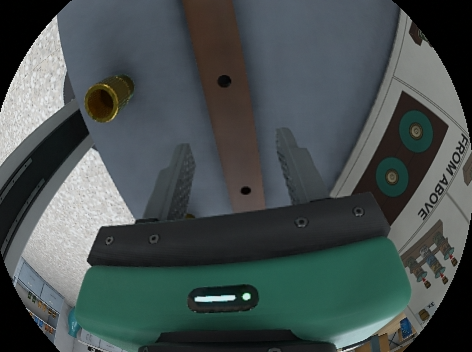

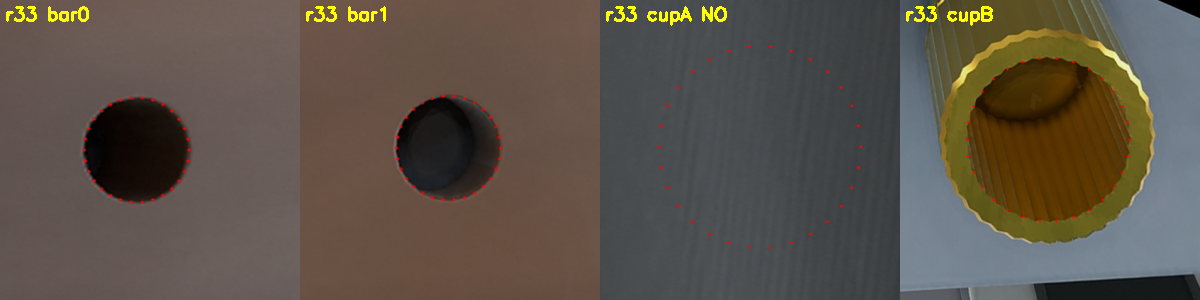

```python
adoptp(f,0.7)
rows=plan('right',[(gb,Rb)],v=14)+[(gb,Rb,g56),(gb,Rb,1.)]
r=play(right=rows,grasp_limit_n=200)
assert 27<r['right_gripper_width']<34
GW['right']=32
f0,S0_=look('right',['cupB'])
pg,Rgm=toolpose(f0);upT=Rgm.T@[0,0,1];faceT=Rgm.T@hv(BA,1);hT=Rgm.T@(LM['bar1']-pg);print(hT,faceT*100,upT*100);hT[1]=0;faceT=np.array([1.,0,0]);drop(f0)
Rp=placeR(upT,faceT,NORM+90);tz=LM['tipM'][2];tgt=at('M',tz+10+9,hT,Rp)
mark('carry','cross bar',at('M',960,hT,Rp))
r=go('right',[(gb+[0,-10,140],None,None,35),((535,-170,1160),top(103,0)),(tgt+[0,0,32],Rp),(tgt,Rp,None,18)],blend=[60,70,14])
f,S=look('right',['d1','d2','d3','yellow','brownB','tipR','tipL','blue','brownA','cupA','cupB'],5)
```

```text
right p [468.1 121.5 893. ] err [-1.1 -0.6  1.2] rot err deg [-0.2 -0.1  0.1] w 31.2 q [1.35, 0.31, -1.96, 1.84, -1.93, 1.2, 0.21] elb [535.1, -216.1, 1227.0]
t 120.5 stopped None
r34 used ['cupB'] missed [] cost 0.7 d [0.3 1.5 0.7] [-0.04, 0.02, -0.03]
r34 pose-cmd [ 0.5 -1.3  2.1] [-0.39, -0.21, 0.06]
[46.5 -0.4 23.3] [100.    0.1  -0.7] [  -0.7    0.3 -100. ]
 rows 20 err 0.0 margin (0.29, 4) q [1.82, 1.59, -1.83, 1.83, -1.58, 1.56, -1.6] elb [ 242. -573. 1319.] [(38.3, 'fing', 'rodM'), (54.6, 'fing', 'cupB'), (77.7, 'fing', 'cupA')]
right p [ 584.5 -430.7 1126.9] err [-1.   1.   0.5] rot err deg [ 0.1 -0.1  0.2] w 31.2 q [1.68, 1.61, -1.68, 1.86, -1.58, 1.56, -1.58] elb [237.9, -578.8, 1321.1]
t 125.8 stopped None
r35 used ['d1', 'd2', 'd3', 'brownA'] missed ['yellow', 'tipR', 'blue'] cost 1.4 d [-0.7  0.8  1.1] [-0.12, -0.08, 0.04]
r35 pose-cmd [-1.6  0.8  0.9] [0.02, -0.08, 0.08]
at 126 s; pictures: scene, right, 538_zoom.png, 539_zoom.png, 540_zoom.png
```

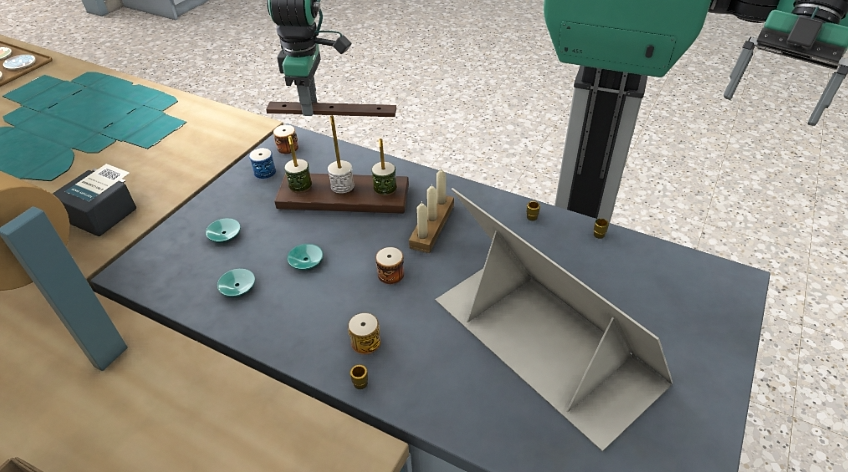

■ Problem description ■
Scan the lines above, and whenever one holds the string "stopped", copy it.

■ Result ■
t 120.5 stopped None
t 125.8 stopped None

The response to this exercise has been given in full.